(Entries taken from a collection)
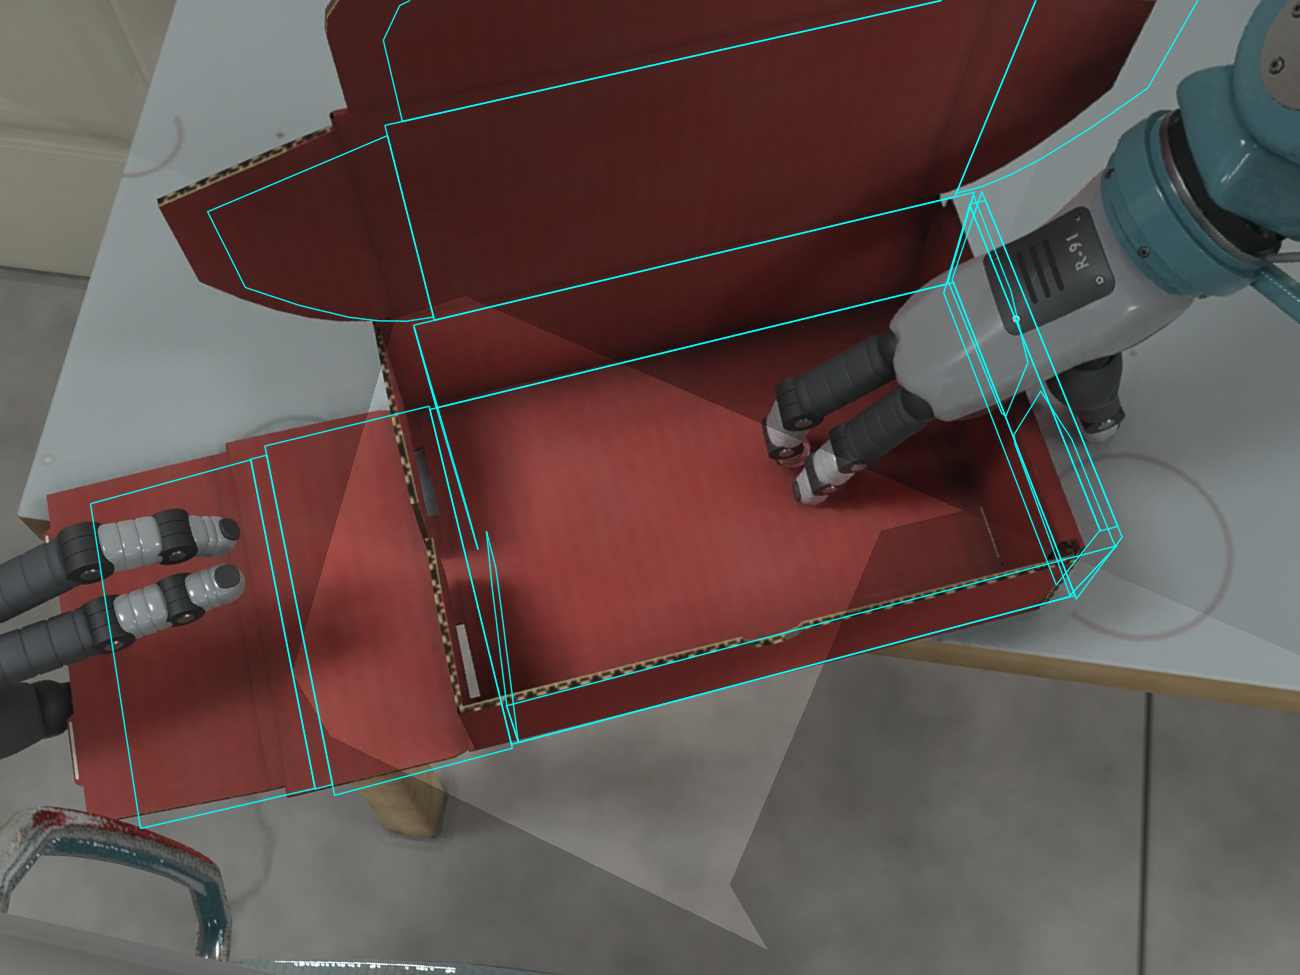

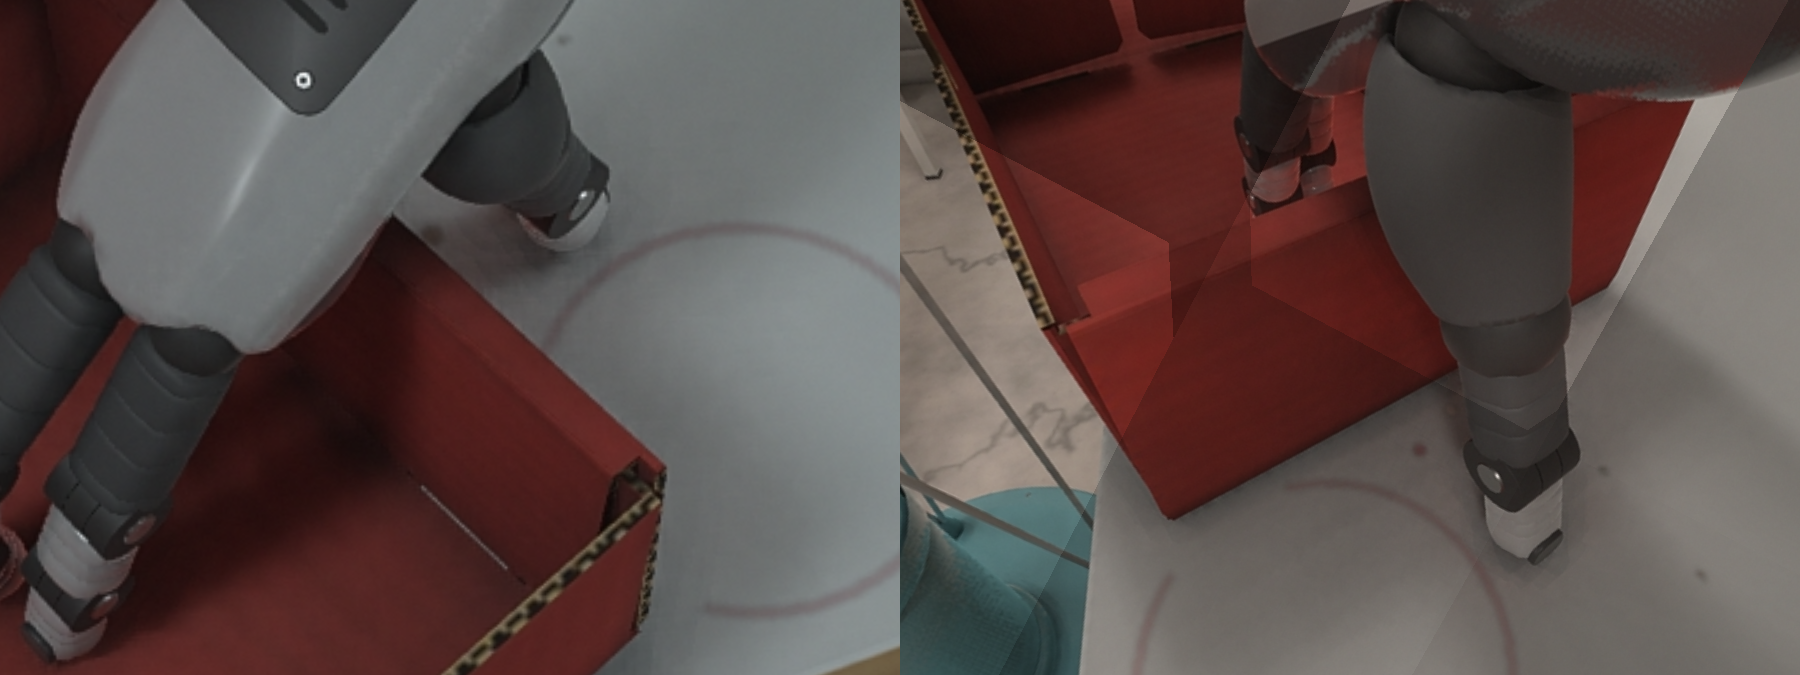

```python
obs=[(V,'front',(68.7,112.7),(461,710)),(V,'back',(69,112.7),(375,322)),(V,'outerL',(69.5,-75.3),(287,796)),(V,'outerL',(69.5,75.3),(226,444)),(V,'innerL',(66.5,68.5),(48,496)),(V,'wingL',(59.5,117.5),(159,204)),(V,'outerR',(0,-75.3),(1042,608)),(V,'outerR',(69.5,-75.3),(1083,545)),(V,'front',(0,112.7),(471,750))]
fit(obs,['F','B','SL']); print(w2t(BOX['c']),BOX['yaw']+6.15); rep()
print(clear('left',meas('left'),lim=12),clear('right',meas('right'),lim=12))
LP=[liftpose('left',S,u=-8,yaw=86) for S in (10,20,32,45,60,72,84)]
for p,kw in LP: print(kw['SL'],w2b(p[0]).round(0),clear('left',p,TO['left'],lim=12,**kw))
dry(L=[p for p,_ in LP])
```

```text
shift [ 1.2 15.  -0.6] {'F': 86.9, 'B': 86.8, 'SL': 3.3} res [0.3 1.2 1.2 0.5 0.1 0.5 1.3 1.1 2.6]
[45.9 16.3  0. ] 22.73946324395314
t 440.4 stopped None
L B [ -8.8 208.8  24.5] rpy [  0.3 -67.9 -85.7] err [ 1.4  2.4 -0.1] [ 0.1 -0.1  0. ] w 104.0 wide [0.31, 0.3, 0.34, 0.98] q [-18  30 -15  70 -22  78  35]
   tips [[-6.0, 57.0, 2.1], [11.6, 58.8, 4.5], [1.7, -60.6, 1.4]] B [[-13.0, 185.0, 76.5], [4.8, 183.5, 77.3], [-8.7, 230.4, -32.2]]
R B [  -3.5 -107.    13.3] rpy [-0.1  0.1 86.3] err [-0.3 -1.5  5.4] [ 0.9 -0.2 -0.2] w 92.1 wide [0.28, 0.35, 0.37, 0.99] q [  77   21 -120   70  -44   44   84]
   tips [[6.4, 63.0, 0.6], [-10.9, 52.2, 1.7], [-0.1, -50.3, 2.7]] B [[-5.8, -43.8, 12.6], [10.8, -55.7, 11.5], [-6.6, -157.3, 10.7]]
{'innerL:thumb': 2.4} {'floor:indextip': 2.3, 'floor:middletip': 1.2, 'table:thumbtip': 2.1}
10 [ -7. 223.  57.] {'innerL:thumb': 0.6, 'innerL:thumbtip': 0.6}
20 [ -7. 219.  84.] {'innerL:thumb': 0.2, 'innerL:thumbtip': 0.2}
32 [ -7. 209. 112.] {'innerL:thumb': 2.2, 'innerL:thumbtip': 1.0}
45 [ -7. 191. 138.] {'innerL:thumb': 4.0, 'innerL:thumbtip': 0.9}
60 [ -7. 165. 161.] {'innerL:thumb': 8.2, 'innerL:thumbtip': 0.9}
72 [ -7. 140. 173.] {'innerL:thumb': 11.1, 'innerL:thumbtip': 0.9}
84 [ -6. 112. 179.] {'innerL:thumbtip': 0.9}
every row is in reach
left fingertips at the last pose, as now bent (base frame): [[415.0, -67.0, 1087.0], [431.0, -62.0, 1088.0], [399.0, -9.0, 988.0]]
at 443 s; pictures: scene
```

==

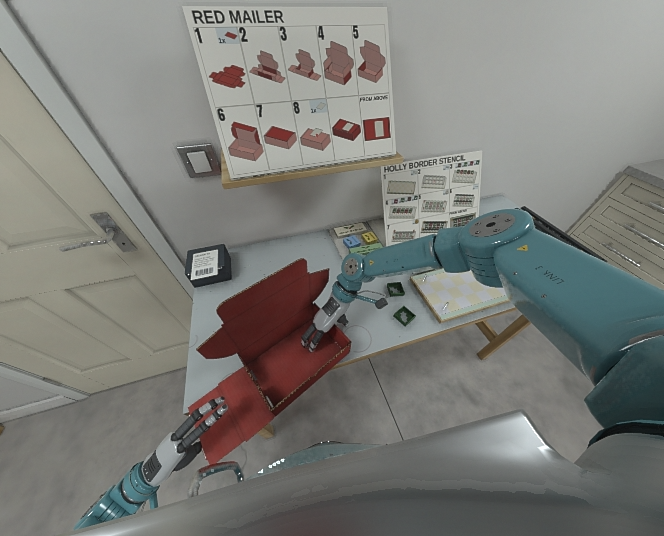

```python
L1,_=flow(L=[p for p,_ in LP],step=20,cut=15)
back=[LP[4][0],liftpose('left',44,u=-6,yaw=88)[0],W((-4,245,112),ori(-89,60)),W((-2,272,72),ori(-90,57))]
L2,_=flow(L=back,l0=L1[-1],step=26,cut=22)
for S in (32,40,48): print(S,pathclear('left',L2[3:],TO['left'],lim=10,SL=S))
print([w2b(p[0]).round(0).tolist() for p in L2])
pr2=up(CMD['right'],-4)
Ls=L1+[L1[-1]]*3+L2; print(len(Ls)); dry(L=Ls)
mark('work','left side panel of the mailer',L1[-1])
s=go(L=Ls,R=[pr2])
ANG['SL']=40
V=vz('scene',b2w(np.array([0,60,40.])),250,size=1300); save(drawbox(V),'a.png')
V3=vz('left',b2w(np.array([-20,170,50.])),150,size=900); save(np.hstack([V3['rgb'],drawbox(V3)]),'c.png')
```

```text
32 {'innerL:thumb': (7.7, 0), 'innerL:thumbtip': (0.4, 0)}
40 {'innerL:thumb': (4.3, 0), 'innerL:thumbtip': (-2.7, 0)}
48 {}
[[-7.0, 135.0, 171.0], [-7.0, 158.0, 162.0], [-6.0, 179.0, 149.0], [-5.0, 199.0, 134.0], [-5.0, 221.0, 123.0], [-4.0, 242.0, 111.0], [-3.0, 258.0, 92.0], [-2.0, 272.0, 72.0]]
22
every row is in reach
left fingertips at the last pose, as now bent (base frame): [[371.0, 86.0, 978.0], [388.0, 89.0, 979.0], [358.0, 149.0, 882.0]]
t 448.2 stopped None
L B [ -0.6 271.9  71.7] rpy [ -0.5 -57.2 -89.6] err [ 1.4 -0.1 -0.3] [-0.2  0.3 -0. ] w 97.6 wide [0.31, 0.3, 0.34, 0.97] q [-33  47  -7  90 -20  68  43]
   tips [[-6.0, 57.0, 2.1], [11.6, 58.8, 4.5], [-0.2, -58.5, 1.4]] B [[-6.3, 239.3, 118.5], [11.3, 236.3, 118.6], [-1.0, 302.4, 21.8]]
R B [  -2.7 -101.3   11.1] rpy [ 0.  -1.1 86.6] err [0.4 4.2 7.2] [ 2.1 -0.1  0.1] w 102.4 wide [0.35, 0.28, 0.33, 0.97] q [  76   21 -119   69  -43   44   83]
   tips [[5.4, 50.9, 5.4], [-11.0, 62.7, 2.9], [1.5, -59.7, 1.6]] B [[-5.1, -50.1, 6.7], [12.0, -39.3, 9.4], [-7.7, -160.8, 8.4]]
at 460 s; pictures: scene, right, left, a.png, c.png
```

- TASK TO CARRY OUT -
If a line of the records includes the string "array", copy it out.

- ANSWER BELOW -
V=vz('scene',b2w(np.array([0,60,40.])),250,size=1300); save(drawbox(V),'a.png')
V3=vz('left',b2w(np.array([-20,170,50.])),150,size=900); save(np.hstack([V3['rgb'],drawbox(V3)]),'c.png')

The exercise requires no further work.